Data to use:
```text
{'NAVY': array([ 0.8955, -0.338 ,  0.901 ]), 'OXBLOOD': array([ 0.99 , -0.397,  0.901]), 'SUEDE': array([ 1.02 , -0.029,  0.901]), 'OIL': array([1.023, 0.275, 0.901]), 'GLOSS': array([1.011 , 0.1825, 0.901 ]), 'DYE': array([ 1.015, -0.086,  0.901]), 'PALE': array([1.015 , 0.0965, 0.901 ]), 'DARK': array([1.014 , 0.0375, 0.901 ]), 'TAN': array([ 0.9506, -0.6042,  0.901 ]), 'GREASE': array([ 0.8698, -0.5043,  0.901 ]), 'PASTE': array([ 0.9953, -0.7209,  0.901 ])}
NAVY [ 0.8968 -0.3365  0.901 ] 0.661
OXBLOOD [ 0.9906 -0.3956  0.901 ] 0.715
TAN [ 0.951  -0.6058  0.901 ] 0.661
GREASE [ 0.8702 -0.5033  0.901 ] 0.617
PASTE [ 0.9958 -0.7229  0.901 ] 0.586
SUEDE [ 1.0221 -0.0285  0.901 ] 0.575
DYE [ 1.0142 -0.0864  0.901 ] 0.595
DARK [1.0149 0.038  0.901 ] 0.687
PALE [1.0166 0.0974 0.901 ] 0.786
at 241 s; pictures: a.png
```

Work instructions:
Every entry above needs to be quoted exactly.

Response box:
```text
{'NAVY': array([ 0.8955, -0.338 ,  0.901 ]), 'OXBLOOD': array([ 0.99 , -0.397,  0.901]), 'SUEDE': array([ 1.02 , -0.029,  0.901]), 'OIL': array([1.023, 0.275, 0.901]), 'GLOSS': array([1.011 , 0.1825, 0.901 ]), 'DYE': array([ 1.015, -0.086,  0.901]), 'PALE': array([1.015 , 0.0965, 0.901 ]), 'DARK': array([1.014 , 0.0375, 0.901 ]), 'TAN': array([ 0.9506, -0.6042,  0.901 ]), 'GREASE': array([ 0.8698, -0.5043,  0.901 ]), 'PASTE': array([ 0.9953, -0.7209,  0.901 ])}
NAVY [ 0.8968 -0.3365  0.901 ] 0.661
OXBLOOD [ 0.9906 -0.3956  0.901 ] 0.715
TAN [ 0.951  -0.6058  0.901 ] 0.661
GREASE [ 0.8702 -0.5033  0.901 ] 0.617
PASTE [ 0.9958 -0.7229  0.901 ] 0.586
SUEDE [ 1.0221 -0.0285  0.901 ] 0.575
DYE [ 1.0142 -0.0864  0.901 ] 0.595
DARK [1.0149 0.038  0.901 ] 0.687
PALE [1.0166 0.0974 0.901 ] 0.786
at 241 s; pictures: a.png
```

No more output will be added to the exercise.